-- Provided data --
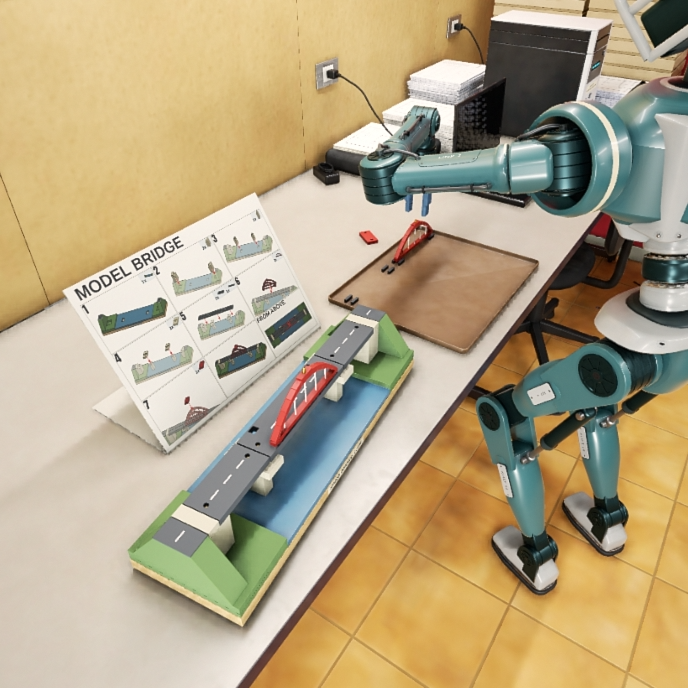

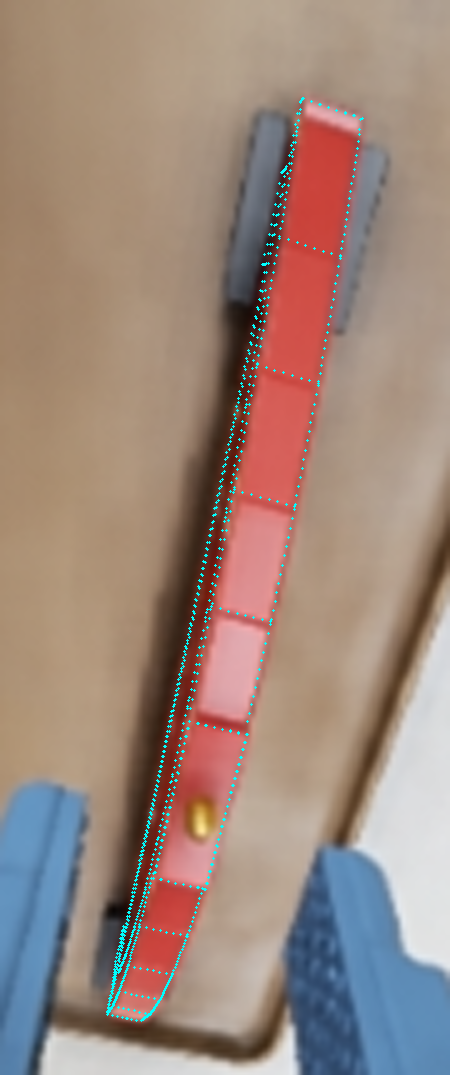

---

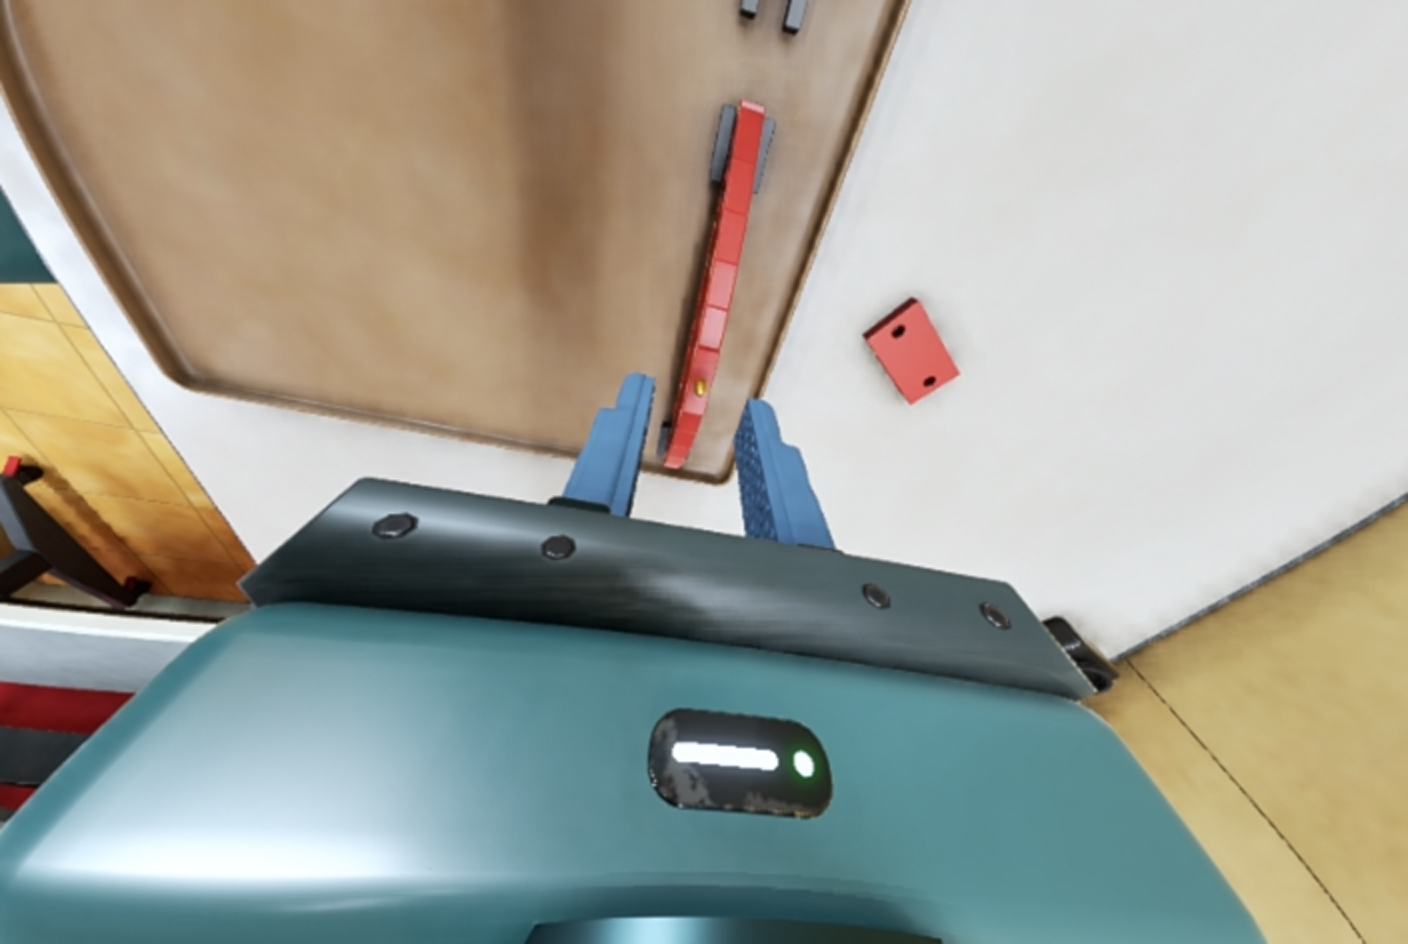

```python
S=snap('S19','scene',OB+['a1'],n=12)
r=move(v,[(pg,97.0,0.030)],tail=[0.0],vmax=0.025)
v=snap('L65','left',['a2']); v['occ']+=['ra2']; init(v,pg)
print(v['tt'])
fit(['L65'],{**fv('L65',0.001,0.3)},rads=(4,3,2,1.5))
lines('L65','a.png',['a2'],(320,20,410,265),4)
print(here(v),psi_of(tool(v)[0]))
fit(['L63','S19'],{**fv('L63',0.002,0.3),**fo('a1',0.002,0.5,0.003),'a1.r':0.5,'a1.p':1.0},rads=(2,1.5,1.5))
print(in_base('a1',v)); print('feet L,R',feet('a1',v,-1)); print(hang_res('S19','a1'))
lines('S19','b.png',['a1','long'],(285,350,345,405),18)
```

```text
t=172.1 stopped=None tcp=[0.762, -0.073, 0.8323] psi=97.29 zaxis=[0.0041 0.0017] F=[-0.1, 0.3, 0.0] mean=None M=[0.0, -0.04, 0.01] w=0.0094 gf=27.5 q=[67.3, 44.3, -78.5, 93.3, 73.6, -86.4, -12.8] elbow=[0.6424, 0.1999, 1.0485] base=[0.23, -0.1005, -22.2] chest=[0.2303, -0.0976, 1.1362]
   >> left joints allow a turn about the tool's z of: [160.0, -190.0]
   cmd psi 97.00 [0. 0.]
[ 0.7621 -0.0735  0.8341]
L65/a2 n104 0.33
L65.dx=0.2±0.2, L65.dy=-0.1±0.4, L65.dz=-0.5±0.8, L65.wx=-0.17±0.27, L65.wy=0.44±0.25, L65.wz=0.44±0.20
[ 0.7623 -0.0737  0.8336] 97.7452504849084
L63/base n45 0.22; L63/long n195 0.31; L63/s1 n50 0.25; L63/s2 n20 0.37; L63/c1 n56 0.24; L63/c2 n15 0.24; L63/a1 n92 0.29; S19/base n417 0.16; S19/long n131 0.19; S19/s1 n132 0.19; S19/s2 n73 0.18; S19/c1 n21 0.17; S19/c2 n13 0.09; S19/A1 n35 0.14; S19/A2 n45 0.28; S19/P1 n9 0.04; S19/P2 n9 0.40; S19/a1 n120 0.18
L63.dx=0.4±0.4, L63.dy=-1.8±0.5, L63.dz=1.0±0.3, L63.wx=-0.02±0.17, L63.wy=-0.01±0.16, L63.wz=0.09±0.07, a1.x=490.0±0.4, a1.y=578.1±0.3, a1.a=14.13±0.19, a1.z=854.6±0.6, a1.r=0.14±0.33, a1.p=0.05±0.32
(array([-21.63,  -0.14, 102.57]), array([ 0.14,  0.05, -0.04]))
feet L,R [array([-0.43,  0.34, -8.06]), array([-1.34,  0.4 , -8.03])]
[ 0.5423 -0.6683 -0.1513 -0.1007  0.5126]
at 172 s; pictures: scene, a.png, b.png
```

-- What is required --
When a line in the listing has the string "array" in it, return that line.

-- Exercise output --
(array([-21.63,  -0.14, 102.57]), array([ 0.14,  0.05, -0.04]))
feet L,R [array([-0.43,  0.34, -8.06]), array([-1.34,  0.4 , -8.03])]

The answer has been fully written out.